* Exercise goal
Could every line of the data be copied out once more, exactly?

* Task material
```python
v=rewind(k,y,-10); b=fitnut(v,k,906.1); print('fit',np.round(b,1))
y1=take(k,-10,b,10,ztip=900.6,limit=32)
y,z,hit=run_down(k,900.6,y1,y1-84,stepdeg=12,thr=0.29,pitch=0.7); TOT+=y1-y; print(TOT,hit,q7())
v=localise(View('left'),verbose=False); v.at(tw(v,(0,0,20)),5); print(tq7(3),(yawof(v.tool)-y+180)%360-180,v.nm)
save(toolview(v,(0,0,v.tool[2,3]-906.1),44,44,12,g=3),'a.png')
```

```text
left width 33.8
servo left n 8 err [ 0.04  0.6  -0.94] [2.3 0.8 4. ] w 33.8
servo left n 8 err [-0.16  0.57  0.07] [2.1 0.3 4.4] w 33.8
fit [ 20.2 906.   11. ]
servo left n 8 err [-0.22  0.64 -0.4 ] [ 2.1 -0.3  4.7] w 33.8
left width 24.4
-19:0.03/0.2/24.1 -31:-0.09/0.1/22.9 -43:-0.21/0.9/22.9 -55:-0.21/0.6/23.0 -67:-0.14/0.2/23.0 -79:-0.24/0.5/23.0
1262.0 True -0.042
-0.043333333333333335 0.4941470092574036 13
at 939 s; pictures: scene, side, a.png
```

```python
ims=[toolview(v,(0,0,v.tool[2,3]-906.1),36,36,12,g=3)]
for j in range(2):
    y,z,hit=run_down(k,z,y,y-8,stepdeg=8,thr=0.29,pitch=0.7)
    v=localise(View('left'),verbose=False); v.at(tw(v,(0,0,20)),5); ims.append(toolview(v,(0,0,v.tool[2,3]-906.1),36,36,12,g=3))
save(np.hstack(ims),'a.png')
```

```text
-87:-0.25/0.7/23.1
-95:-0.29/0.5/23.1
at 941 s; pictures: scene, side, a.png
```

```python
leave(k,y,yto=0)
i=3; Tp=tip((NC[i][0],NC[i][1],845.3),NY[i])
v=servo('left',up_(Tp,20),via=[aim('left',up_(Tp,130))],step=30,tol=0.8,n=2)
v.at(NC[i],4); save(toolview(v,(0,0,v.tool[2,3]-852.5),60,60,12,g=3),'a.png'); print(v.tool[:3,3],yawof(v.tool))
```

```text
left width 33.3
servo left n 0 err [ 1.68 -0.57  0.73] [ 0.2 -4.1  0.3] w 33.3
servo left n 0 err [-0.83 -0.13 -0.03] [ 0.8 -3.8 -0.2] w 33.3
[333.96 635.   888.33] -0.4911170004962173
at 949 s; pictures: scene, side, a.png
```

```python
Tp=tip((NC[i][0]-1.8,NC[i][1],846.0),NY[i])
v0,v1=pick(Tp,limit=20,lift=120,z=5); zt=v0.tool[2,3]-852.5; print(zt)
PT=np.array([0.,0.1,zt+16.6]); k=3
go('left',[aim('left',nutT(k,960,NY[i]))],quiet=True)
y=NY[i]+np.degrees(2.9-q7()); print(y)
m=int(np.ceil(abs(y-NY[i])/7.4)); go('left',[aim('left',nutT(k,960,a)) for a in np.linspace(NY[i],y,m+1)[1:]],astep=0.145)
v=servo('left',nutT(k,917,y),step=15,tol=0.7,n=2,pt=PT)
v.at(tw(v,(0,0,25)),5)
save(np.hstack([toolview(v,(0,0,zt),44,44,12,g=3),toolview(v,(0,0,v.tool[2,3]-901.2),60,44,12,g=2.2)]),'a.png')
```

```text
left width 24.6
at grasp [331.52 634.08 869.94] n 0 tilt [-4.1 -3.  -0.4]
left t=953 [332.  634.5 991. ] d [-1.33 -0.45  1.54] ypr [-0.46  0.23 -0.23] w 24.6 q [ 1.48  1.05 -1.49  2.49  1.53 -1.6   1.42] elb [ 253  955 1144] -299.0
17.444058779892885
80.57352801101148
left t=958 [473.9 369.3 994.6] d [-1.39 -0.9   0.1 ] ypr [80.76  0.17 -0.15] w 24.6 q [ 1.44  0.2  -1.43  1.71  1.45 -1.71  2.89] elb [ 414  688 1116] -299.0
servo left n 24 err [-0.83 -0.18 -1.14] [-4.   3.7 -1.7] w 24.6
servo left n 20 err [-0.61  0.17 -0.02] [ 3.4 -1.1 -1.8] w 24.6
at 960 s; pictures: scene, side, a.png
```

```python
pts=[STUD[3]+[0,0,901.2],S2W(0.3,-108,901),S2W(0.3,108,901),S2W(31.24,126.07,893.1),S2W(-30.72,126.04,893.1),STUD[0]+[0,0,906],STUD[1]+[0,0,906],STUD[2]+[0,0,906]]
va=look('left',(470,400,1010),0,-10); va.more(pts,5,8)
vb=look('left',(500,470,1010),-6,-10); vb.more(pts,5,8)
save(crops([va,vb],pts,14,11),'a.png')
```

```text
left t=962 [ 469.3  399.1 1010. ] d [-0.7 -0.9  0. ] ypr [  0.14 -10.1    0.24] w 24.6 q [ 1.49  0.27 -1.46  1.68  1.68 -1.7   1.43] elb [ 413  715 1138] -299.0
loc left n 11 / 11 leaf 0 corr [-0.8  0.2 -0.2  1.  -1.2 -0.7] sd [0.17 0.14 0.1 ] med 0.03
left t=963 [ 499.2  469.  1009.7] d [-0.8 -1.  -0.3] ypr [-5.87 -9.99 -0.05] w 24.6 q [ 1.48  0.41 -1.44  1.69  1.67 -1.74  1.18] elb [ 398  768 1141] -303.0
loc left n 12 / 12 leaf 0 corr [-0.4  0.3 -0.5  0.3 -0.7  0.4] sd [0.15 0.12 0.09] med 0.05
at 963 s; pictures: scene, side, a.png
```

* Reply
```python
v=rewind(k,y,-10); b=fitnut(v,k,906.1); print('fit',np.round(b,1))
y1=take(k,-10,b,10,ztip=900.6,limit=32)
y,z,hit=run_down(k,900.6,y1,y1-84,stepdeg=12,thr=0.29,pitch=0.7); TOT+=y1-y; print(TOT,hit,q7())
v=localise(View('left'),verbose=False); v.at(tw(v,(0,0,20)),5); print(tq7(3),(yawof(v.tool)-y+180)%360-180,v.nm)
save(toolview(v,(0,0,v.tool[2,3]-906.1),44,44,12,g=3),'a.png')
```

```text
left width 33.8
servo left n 8 err [ 0.04  0.6  -0.94] [2.3 0.8 4. ] w 33.8
servo left n 8 err [-0.16  0.57  0.07] [2.1 0.3 4.4] w 33.8
fit [ 20.2 906.   11. ]
servo left n 8 err [-0.22  0.64 -0.4 ] [ 2.1 -0.3  4.7] w 33.8
left width 24.4
-19:0.03/0.2/24.1 -31:-0.09/0.1/22.9 -43:-0.21/0.9/22.9 -55:-0.21/0.6/23.0 -67:-0.14/0.2/23.0 -79:-0.24/0.5/23.0
1262.0 True -0.042
-0.043333333333333335 0.4941470092574036 13
at 939 s; pictures: scene, side, a.png
```

```python
ims=[toolview(v,(0,0,v.tool[2,3]-906.1),36,36,12,g=3)]
for j in range(2):
    y,z,hit=run_down(k,z,y,y-8,stepdeg=8,thr=0.29,pitch=0.7)
    v=localise(View('left'),verbose=False); v.at(tw(v,(0,0,20)),5); ims.append(toolview(v,(0,0,v.tool[2,3]-906.1),36,36,12,g=3))
save(np.hstack(ims),'a.png')
```

```text
-87:-0.25/0.7/23.1
-95:-0.29/0.5/23.1
at 941 s; pictures: scene, side, a.png
```

```python
leave(k,y,yto=0)
i=3; Tp=tip((NC[i][0],NC[i][1],845.3),NY[i])
v=servo('left',up_(Tp,20),via=[aim('left',up_(Tp,130))],step=30,tol=0.8,n=2)
v.at(NC[i],4); save(toolview(v,(0,0,v.tool[2,3]-852.5),60,60,12,g=3),'a.png'); print(v.tool[:3,3],yawof(v.tool))
```

```text
left width 33.3
servo left n 0 err [ 1.68 -0.57  0.73] [ 0.2 -4.1  0.3] w 33.3
servo left n 0 err [-0.83 -0.13 -0.03] [ 0.8 -3.8 -0.2] w 33.3
[333.96 635.   888.33] -0.4911170004962173
at 949 s; pictures: scene, side, a.png
```

```python
Tp=tip((NC[i][0]-1.8,NC[i][1],846.0),NY[i])
v0,v1=pick(Tp,limit=20,lift=120,z=5); zt=v0.tool[2,3]-852.5; print(zt)
PT=np.array([0.,0.1,zt+16.6]); k=3
go('left',[aim('left',nutT(k,960,NY[i]))],quiet=True)
y=NY[i]+np.degrees(2.9-q7()); print(y)
m=int(np.ceil(abs(y-NY[i])/7.4)); go('left',[aim('left',nutT(k,960,a)) for a in np.linspace(NY[i],y,m+1)[1:]],astep=0.145)
v=servo('left',nutT(k,917,y),step=15,tol=0.7,n=2,pt=PT)
v.at(tw(v,(0,0,25)),5)
save(np.hstack([toolview(v,(0,0,zt),44,44,12,g=3),toolview(v,(0,0,v.tool[2,3]-901.2),60,44,12,g=2.2)]),'a.png')
```

```text
left width 24.6
at grasp [331.52 634.08 869.94] n 0 tilt [-4.1 -3.  -0.4]
left t=953 [332.  634.5 991. ] d [-1.33 -0.45  1.54] ypr [-0.46  0.23 -0.23] w 24.6 q [ 1.48  1.05 -1.49  2.49  1.53 -1.6   1.42] elb [ 253  955 1144] -299.0
17.444058779892885
80.57352801101148
left t=958 [473.9 369.3 994.6] d [-1.39 -0.9   0.1 ] ypr [80.76  0.17 -0.15] w 24.6 q [ 1.44  0.2  -1.43  1.71  1.45 -1.71  2.89] elb [ 414  688 1116] -299.0
servo left n 24 err [-0.83 -0.18 -1.14] [-4.   3.7 -1.7] w 24.6
servo left n 20 err [-0.61  0.17 -0.02] [ 3.4 -1.1 -1.8] w 24.6
at 960 s; pictures: scene, side, a.png
```

```python
pts=[STUD[3]+[0,0,901.2],S2W(0.3,-108,901),S2W(0.3,108,901),S2W(31.24,126.07,893.1),S2W(-30.72,126.04,893.1),STUD[0]+[0,0,906],STUD[1]+[0,0,906],STUD[2]+[0,0,906]]
va=look('left',(470,400,1010),0,-10); va.more(pts,5,8)
vb=look('left',(500,470,1010),-6,-10); vb.more(pts,5,8)
save(crops([va,vb],pts,14,11),'a.png')
```

```text
left t=962 [ 469.3  399.1 1010. ] d [-0.7 -0.9  0. ] ypr [  0.14 -10.1    0.24] w 24.6 q [ 1.49  0.27 -1.46  1.68  1.68 -1.7   1.43] elb [ 413  715 1138] -299.0
loc left n 11 / 11 leaf 0 corr [-0.8  0.2 -0.2  1.  -1.2 -0.7] sd [0.17 0.14 0.1 ] med 0.03
left t=963 [ 499.2  469.  1009.7] d [-0.8 -1.  -0.3] ypr [-5.87 -9.99 -0.05] w 24.6 q [ 1.48  0.41 -1.44  1.69  1.67 -1.74  1.18] elb [ 398  768 1141] -303.0
loc left n 12 / 12 leaf 0 corr [-0.4  0.3 -0.5  0.3 -0.7  0.4] sd [0.15 0.12 0.09] med 0.05
at 963 s; pictures: scene, side, a.png
```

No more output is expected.